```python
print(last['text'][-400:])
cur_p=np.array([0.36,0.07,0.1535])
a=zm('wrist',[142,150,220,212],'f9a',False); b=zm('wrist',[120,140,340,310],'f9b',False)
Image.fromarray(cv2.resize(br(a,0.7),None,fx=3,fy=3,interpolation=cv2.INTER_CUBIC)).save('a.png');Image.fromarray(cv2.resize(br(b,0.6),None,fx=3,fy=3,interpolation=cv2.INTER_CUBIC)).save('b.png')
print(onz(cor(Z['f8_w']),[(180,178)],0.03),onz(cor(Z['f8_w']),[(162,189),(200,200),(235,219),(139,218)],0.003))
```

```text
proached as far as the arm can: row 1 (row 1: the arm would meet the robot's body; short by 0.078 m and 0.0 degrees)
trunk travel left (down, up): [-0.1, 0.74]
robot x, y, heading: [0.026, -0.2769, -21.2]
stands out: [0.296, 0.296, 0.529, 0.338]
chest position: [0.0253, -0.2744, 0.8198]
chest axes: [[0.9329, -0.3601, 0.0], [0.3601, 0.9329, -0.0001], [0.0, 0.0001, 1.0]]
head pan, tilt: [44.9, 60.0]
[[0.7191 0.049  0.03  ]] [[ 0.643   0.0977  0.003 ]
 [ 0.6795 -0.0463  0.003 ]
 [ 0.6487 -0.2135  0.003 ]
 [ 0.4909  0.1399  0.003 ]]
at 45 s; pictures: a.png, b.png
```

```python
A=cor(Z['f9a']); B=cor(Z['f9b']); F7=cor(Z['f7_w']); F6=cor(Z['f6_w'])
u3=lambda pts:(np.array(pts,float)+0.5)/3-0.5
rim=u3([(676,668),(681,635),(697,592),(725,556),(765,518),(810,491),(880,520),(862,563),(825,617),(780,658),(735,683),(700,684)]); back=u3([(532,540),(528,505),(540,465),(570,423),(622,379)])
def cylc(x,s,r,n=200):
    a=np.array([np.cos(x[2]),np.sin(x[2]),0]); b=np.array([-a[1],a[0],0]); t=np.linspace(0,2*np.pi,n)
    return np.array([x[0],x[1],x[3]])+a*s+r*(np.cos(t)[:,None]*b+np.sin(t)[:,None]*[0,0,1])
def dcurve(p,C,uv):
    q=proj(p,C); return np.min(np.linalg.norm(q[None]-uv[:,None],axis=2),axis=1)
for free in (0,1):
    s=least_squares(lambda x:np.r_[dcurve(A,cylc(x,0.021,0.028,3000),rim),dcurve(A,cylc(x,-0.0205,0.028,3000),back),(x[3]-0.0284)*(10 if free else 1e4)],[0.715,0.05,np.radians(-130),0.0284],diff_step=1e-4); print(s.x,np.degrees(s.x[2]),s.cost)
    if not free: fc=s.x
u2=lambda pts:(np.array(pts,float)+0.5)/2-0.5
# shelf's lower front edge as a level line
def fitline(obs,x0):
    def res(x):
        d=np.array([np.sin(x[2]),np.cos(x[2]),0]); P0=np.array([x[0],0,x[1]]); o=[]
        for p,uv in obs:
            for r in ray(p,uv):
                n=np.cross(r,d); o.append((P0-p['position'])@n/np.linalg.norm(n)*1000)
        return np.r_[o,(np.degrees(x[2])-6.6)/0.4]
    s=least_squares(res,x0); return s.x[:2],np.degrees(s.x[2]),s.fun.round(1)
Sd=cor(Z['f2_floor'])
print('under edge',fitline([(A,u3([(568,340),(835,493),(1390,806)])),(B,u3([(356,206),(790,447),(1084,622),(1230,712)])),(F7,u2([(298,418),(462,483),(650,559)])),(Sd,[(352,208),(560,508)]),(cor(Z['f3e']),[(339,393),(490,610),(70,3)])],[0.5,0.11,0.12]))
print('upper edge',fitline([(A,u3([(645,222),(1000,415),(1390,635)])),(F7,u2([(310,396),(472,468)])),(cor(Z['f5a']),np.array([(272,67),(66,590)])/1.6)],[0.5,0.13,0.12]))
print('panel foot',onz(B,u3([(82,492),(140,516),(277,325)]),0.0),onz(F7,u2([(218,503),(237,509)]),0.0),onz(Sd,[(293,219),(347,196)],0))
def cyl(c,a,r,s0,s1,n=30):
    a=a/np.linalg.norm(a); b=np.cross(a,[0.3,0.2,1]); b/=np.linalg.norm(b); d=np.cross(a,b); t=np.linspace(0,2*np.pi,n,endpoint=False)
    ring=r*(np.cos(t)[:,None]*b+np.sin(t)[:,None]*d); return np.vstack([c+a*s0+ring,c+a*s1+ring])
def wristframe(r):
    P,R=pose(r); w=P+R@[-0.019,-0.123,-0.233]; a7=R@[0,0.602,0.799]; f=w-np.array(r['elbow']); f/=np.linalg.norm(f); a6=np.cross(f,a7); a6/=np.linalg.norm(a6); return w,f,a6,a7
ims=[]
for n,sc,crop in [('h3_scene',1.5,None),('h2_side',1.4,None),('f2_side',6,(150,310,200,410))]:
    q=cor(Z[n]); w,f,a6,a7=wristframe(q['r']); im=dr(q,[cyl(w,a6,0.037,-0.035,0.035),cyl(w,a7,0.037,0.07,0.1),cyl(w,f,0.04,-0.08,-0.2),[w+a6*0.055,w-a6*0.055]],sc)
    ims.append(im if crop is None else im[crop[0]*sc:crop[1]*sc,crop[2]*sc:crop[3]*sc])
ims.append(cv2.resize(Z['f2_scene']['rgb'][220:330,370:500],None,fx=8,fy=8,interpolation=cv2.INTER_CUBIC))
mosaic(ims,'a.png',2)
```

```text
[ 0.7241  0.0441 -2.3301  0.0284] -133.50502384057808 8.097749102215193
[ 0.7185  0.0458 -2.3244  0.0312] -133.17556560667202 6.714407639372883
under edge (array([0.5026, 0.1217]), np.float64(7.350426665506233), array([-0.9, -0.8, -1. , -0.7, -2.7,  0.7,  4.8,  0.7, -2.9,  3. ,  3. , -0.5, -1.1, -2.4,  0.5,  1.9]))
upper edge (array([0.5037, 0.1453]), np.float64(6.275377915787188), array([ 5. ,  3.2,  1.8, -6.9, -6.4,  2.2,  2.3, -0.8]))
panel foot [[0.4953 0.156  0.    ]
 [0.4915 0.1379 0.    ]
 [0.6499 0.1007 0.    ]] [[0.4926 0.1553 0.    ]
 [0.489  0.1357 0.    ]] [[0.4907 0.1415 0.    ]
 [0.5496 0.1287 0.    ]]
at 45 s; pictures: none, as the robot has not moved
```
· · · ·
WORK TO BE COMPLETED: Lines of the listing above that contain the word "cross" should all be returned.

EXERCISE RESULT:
                n=np.cross(r,d); o.append((P0-p['position'])@n/np.linalg.norm(n)*1000)
    a=a/np.linalg.norm(a); b=np.cross(a,[0.3,0.2,1]); b/=np.linalg.norm(b); d=np.cross(a,b); t=np.linspace(0,2*np.pi,n,endpoint=False)
    P,R=pose(r); w=P+R@[-0.019,-0.123,-0.233]; a7=R@[0,0.602,0.799]; f=w-np.array(r['elbow']); f/=np.linalg.norm(f); a6=np.cross(f,a7); a6/=np.linalg.norm(a6); return w,f,a6,a7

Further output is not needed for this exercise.